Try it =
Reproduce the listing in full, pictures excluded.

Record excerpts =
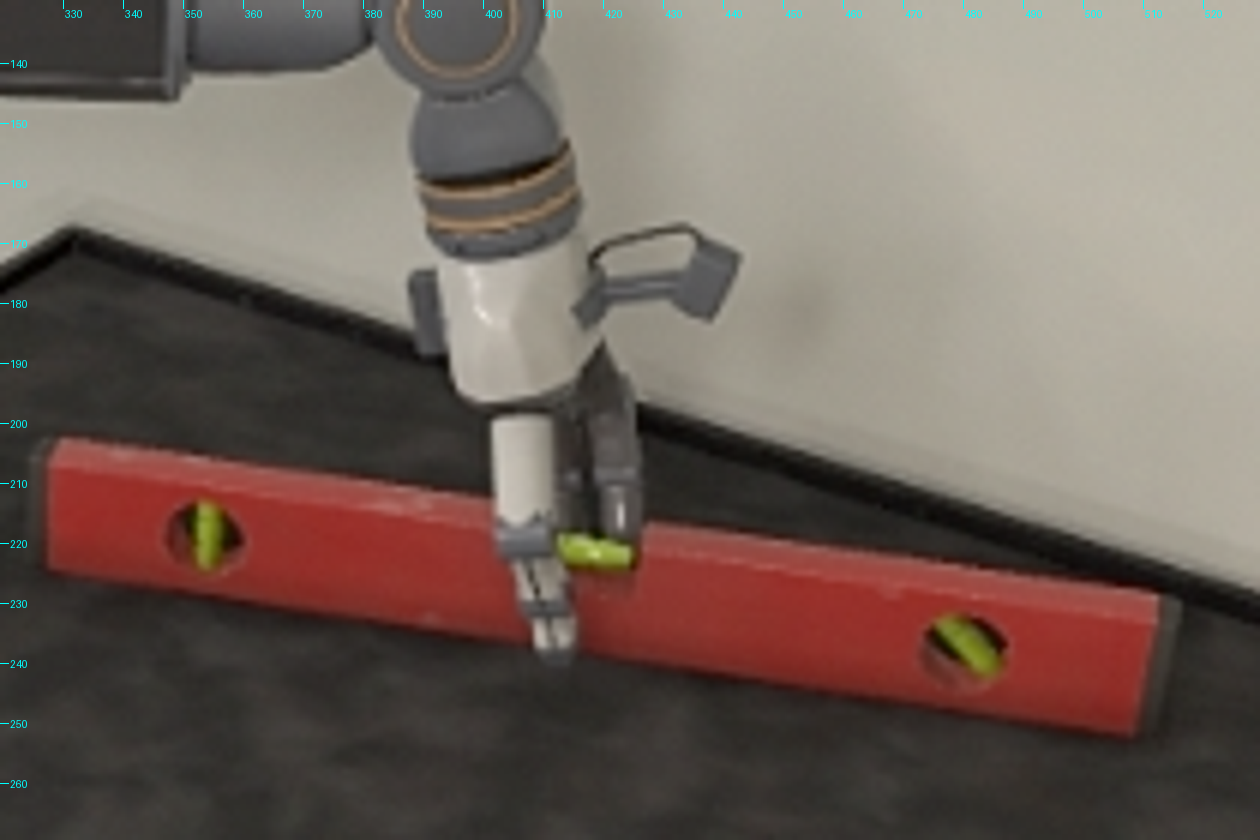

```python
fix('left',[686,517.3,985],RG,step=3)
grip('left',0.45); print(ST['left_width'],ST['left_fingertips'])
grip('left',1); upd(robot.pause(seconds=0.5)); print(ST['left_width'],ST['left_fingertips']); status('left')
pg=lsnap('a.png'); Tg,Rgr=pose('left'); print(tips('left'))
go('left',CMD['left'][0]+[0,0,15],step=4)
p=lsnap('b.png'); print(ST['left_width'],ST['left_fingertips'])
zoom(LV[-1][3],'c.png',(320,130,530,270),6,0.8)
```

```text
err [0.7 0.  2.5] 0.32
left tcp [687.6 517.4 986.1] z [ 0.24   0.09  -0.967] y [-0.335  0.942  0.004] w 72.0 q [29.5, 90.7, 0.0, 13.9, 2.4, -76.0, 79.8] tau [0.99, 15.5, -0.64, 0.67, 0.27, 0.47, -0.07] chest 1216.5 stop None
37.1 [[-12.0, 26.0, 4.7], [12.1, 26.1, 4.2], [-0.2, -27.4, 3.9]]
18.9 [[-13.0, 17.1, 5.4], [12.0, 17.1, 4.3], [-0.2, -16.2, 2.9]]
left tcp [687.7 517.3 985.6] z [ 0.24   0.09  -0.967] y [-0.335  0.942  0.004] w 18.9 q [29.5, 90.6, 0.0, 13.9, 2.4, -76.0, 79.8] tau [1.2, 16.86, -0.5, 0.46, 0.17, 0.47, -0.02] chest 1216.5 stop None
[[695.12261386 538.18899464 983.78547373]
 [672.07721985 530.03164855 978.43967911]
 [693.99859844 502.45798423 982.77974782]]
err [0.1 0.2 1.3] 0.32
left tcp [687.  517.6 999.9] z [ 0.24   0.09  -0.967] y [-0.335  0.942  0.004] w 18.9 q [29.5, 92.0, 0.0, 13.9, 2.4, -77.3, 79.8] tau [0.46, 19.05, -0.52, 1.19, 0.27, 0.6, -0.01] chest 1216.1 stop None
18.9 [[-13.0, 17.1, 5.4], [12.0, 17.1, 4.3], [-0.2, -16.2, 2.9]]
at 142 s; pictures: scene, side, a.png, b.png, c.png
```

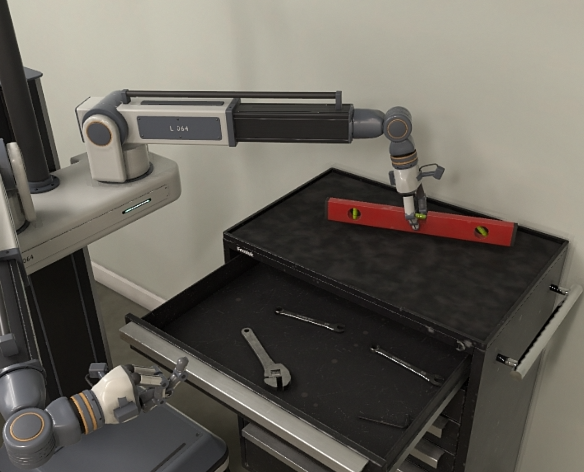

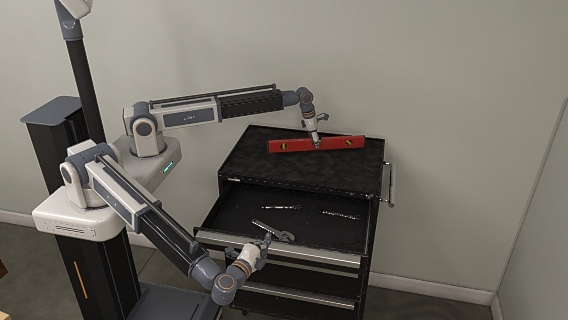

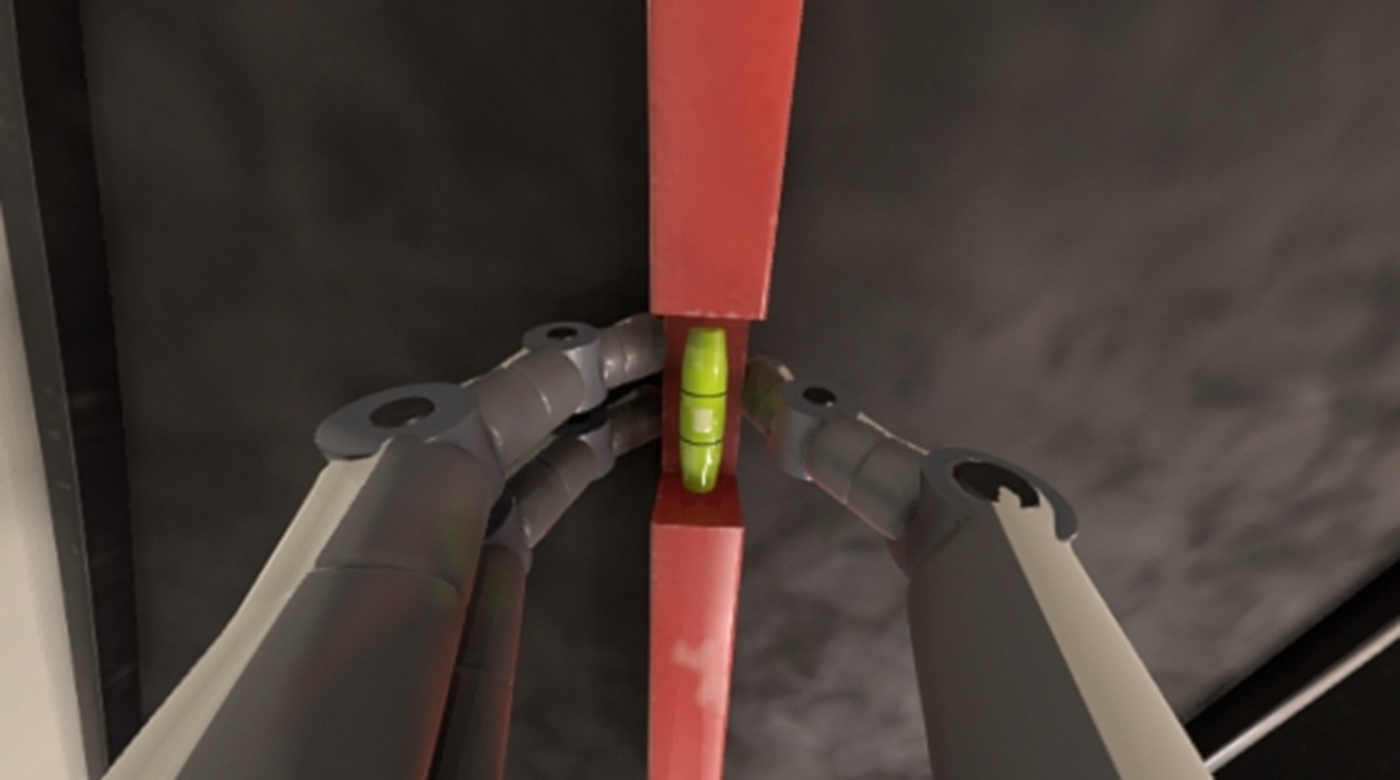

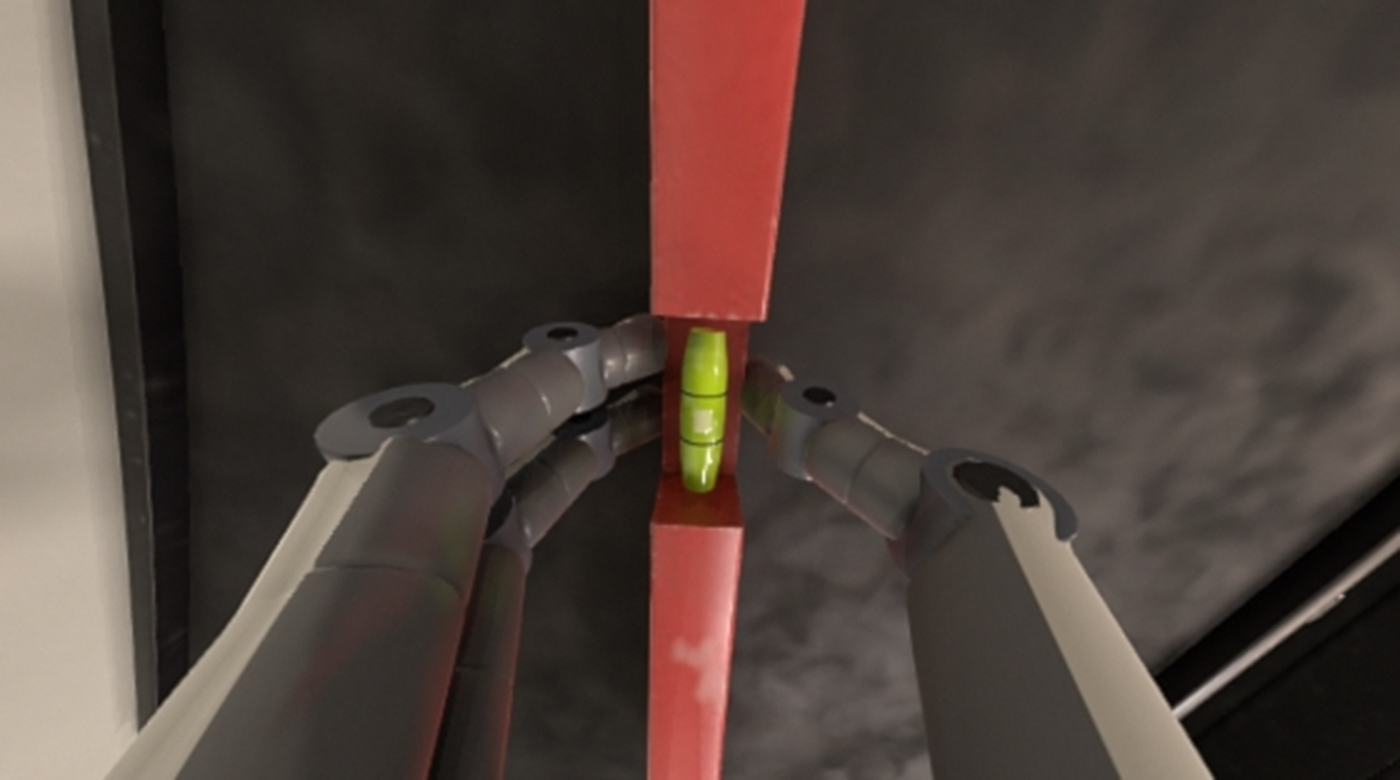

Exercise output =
```python
fix('left',[686,517.3,985],RG,step=3)
grip('left',0.45); print(ST['left_width'],ST['left_fingertips'])
grip('left',1); upd(robot.pause(seconds=0.5)); print(ST['left_width'],ST['left_fingertips']); status('left')
pg=lsnap('a.png'); Tg,Rgr=pose('left'); print(tips('left'))
go('left',CMD['left'][0]+[0,0,15],step=4)
p=lsnap('b.png'); print(ST['left_width'],ST['left_fingertips'])
zoom(LV[-1][3],'c.png',(320,130,530,270),6,0.8)
```

```text
err [0.7 0.  2.5] 0.32
left tcp [687.6 517.4 986.1] z [ 0.24   0.09  -0.967] y [-0.335  0.942  0.004] w 72.0 q [29.5, 90.7, 0.0, 13.9, 2.4, -76.0, 79.8] tau [0.99, 15.5, -0.64, 0.67, 0.27, 0.47, -0.07] chest 1216.5 stop None
37.1 [[-12.0, 26.0, 4.7], [12.1, 26.1, 4.2], [-0.2, -27.4, 3.9]]
18.9 [[-13.0, 17.1, 5.4], [12.0, 17.1, 4.3], [-0.2, -16.2, 2.9]]
left tcp [687.7 517.3 985.6] z [ 0.24   0.09  -0.967] y [-0.335  0.942  0.004] w 18.9 q [29.5, 90.6, 0.0, 13.9, 2.4, -76.0, 79.8] tau [1.2, 16.86, -0.5, 0.46, 0.17, 0.47, -0.02] chest 1216.5 stop None
[[695.12261386 538.18899464 983.78547373]
 [672.07721985 530.03164855 978.43967911]
 [693.99859844 502.45798423 982.77974782]]
err [0.1 0.2 1.3] 0.32
left tcp [687.  517.6 999.9] z [ 0.24   0.09  -0.967] y [-0.335  0.942  0.004] w 18.9 q [29.5, 92.0, 0.0, 13.9, 2.4, -77.3, 79.8] tau [0.46, 19.05, -0.52, 1.19, 0.27, 0.6, -0.01] chest 1216.1 stop None
18.9 [[-13.0, 17.1, 5.4], [12.0, 17.1, 4.3], [-0.2, -16.2, 2.9]]
at 142 s; pictures: scene, side, a.png, b.png, c.png
```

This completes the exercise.